Martin: Tonight, I am going to tell you how to make $1,000,000.00 and never pay taxes.
First, make a million dollars. Second, don't pay taxes.

Illuminating isn't it? Clark Warren seems to be saying in this book I am going to tell you how to meet your soul mate in two dates or less: First, meet your soul mate. Second, do it in two dates or less.

I actually agree with the author's main premise that many young people cheat themselves and their potential "soul mates" by staying in prolonged relationships which they knew very early would not lead to a successful marriage.

That premise would make an excellent magazine article. As a book there's not enough material. So the author advocates an unnecessary system that takes the majority of the book to explain.

He equates finding a soul mate to shopping and says that each single person should have a ten item list of must have qualities and a ten item list of must not have qualities they are looking for in a marriage partner. Further they should bring that shopping list on every date.

Even though the author admits that the number 10 is an arbitrary number he counsels strongly that you should not continue in a relationship unless the prospect has all 10 of the positive qualities and none of the negative. In later chapters he advises if the have none of the 10 negative qualities, it is sometimes okay to look for "a diamond in the rough." This is not the only confusing and contradicting advice he gives. While he says you can know in 2 dates if the person is worth pursuing he still suggests at least 2 years of dating to know for sure.

Dating in my opinion is a flawed system that can't be fixed by arbitrary rules. His rules seem superfluous to me. More than once the author tells stories of people who knew early on that the relationship they were in was a troubled one. If they "knew" this without benefit of a shopping list, why do they need one now? If dating relationships are to continue the way they are (something I hope to address in future posts) we should learn to not settle for less than God's best for us, but that does not mean by creating arbitrary rules to govern our actions.

Next Time: Take me out to the Ball Game.

Thursday, March 26, 2009

Go ask my Dad.

My last post was about a give-a-way at Mama Archers Blog. I posted it because that is how one enters the give-a-way. Today, I am posting about a post that appeared on her blog last year. Again, my motivation is to earn another entry in her give-a-way. But more than that it gives me the opportunity to broach a topic on this blog that I have not as of yet brought up.

Some of you may know that I would someday like to write a book. I often say I am working on a book, but that does not do justice to my friends who are actually working on a book. I have ideas for a book on relationships. From time to time I may talk about some of those ideas here.

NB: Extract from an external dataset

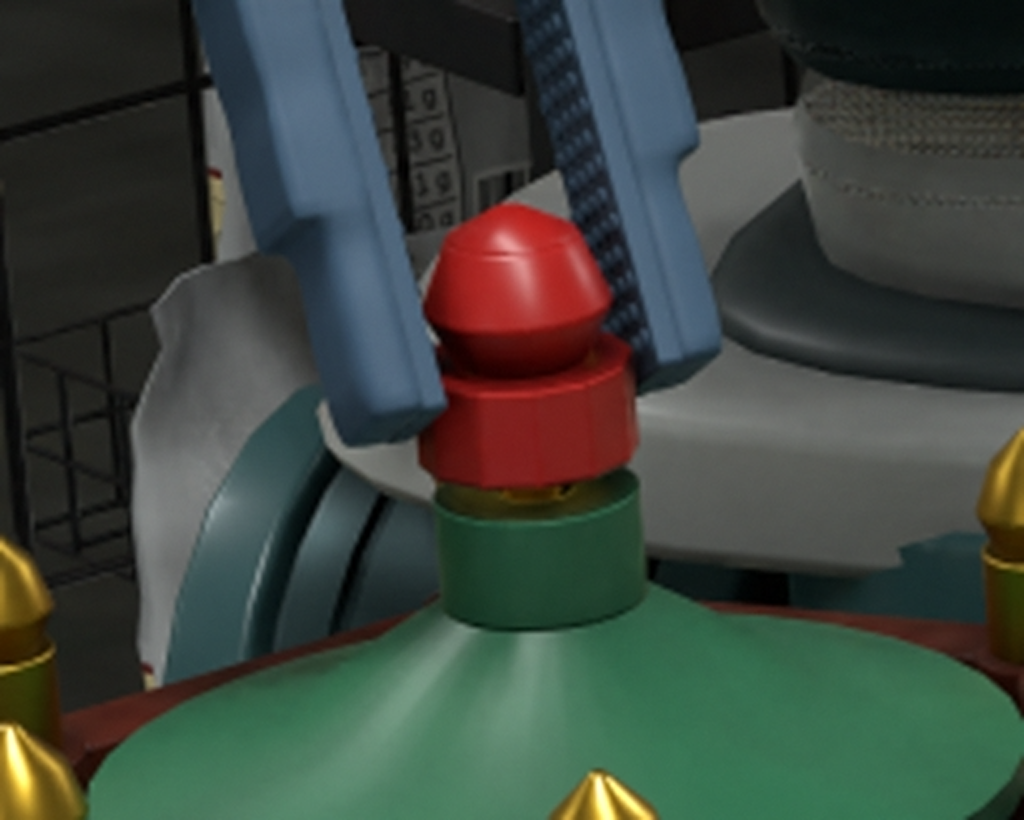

Mama Archer's post was about relationships. In the post she linked to something she wrote in a blog called Weekend Kindness. What she shared was actually from a paper her daughter had written about finding a spouse. Many of the standards her daughter mentioned are those I am imparting in my daughters. Specifically, a courtship model, that involves the active role of the parents especially the father.

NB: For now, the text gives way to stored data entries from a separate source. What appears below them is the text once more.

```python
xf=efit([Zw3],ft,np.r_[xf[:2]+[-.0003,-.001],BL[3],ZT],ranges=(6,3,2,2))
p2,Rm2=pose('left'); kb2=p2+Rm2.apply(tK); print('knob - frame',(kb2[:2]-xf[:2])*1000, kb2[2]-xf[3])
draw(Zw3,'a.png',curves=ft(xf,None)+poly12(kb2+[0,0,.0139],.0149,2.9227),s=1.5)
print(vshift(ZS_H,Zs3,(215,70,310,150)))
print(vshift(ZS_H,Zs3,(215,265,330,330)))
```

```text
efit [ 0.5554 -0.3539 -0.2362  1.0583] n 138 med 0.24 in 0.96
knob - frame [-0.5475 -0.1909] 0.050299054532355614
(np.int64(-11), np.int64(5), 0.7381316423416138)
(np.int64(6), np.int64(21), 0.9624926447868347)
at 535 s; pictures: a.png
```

When my 9 year old was younger, I taught her what to say if a boy ever wanted to marry her. The response is "go ask my Dad." She still remembers it, and has not fought with me about it, yet, but that day may come.

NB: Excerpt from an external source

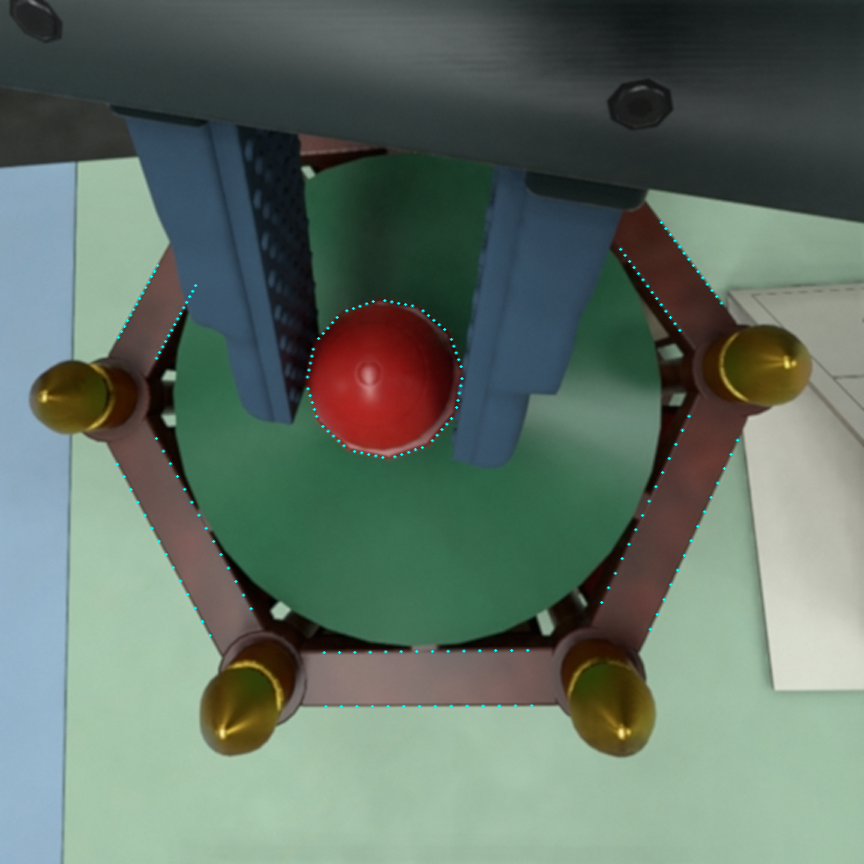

My youngest child, also a daughter, is 3. She is leaving what I call the "save them every day" stage. The part of their life when you seem to be keeping them from physical peril at every turn. We spend so much of their early child hood keeping them from physical harm, making rules to keep them safe. Before they use a tool that could hurt them, we instruct them, and give them careful supervision while learning new skills.

I am not sure why with all that care giving I would be willing to withdraw all that guidance when they become of dating age. Many parents seem to think they have no chance of asserting control in any of those areas, so they do not try. I was greatly encouraged to read that Mama Archer's daughter plans to allow her parents an active role in determining her future husband. I will write more about these issues in the future.